Les plaquettes du sang jouent un rôle insoupçonné à ce jour dans la réponse immunitaire du corps humain, ont établi des chercheurs de la Faculté de médecine de l’Université Laval à Québec.
Le rôle central des plaquettes sanguines dans la coagulation du sang et la cicatrisation est bien connu.
Le Pr Éric Boilard et ses collègues affirment qu’elles font office de premières répondantes immunitaires lorsqu’un virus, une bactérie ou un allergène entre dans la circulation sanguine.
Le saviez-vous ?
Les plaquettes sanguines, également appelées thrombocytes, sont des cellules dépourvues de noyau fabriquées au niveau de la moelle osseuse. Elles sont l’un des éléments qui composent le sang avec les globules rouges et blancs. Un taux normal de plaquettes permet d’éviter une hémorragie (taux trop bas) ou encore des caillots dans le sang (taux trop élevé).
La réponse inflammatoire
Lorsqu’un corps étranger apparaît pour la première fois dans le sang, il entraîne la formation d’anticorps qui se collent par la suite à l’intrus, formant des complexes antigène-anticorps qui déclenchent une réponse inflammatoire.
La médecine savait déjà que les plaquettes sanguines possèdent des récepteurs qui reconnaissent ces complexes antigène-anticorps. C’est d’ailleurs cette connaissance qui a mené l’équipe québécoise à les soupçonner de participer au processus inflammatoire.
Pour établir ce rôle, l’équipe a créé dans le sang de souris des complexes antigène-anticorps à l’aide d’un virus, d’une toxine bactérienne et d’une protéine allergène.
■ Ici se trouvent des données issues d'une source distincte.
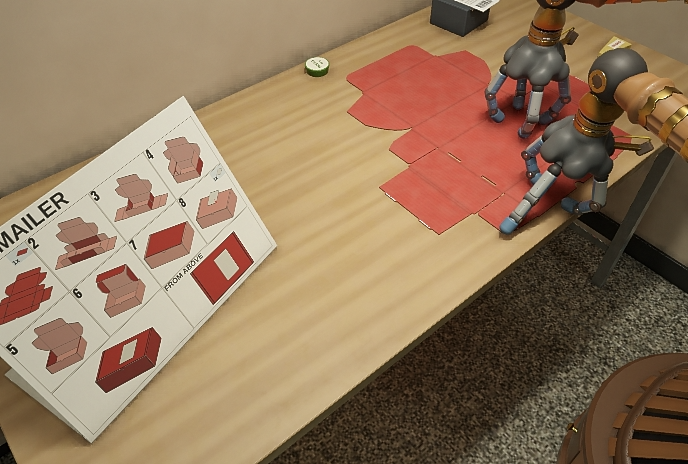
Les résultats montrent que, dans les trois cas, la réponse a été similaire. Les rongeurs ont montré les symptômes classiques de l’état de choc septique ou anaphylactique :
- une baisse de la température corporelle;
- des tremblements;
- une altération des fonctions cardiaques;
- une vasodilatation;
- une perte de conscience.
Les chercheurs ont ensuite refait les mêmes tests avec des souris chez lesquelles ils avaient éliminé presque toutes les plaquettes ainsi qu’avec des souris dépourvues de récepteurs des complexes antigène-anticorps sur les plaquettes.
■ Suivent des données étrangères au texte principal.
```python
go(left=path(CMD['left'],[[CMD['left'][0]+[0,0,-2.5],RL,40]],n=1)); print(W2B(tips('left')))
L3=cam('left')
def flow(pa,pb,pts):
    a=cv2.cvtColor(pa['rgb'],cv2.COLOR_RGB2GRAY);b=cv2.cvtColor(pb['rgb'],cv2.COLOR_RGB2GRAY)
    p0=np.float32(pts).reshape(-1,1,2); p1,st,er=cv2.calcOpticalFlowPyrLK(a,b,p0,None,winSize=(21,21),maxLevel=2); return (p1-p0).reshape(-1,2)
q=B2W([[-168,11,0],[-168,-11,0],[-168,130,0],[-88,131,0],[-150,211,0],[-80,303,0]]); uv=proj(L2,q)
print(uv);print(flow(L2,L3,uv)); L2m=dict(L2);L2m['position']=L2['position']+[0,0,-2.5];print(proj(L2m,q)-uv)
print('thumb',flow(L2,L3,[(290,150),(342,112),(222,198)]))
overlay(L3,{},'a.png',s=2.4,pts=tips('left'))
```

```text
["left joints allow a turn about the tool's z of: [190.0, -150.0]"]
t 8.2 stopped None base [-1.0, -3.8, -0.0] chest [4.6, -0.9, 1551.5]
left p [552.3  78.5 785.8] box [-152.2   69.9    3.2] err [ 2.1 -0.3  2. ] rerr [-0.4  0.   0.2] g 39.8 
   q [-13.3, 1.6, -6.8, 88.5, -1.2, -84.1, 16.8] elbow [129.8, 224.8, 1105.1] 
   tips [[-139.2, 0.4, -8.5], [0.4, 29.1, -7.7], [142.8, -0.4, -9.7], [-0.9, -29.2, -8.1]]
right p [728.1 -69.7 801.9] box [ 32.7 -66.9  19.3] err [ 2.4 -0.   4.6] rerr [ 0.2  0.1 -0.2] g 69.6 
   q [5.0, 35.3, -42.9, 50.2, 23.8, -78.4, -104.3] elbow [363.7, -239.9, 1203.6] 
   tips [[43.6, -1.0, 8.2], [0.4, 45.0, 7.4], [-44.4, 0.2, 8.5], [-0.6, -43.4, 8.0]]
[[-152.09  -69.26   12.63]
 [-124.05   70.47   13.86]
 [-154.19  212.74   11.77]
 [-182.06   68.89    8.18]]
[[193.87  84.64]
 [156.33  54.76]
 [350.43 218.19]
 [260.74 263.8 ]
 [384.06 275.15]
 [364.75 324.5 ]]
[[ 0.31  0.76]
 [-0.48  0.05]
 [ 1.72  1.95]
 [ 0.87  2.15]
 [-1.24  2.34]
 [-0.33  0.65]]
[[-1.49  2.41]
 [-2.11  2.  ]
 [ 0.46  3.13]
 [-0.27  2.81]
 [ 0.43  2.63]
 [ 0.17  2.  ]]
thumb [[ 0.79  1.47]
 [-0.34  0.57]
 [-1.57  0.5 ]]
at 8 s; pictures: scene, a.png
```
Ces souris n’ont eu aucune réaction physiologique.
Cela démontre clairement le rôle clé des plaquettes dans le processus. Ce sont les plaquettes, et non les globules blancs, qui sont les premiers acteurs à entrer en scène dans la réponse immunitaire.
Les chercheurs ont ainsi établi que l’état de choc des souris résultait de la libération de sérotonine par les plaquettes.
Il s’agit de la même molécule que le neurotransmetteur du cerveau, mais celle retrouvée dans les plaquettes est produite par des cellules de l’intestin.
« Les plaquettes entreposent la sérotonine. « Elles renferment 90 % de toute la sérotonine du corps et elles la libèrent dans certaines conditions », précise Éric Boilard.
Le saviez-vous ?
Un millilitre de sang comprend plus d’un milliard de globules rouges, 400 millions de plaquettes et environ 5 millions de globules blancs.
De nouveaux traitements
Cette découverte ouvre la porte à de nouvelles façons de traiter les patients en état de choc septique résultant d’infections virales ou bactériennes ainsi que les personnes atteintes de maladies auto-immunes comme l’arthrite rhumatoïde et le lupus.
Concrètement, ces travaux permettent d’établir que la transfusion de plaquettes aux patients en état de choc septique ou anaphylactique pourrait aggraver leur état en augmentant la quantité de sérotonine dans le sang.
La transfusion demeure importante, surtout que ces patients présentent souvent des taux de plaquettes très bas, mais pour prévenir cette éventualité il faudrait bloquer le récepteur du complexe antigène-anticorps sur les plaquettes avant la transfusion.
L’équipe évalue maintenant le rôle du récepteur des complexes antigène-anticorps des plaquettes dans les maladies auto-immunes comme l’arthrite et le lupus.
On pense qu’en bloquant ce récepteur, il serait possible d’améliorer l’état des malades sans affecter les autres fonctions des plaquettes.
Le détail de ces travaux est publié dans la revue Proceedings of the National Academy of Sciences (PNAS).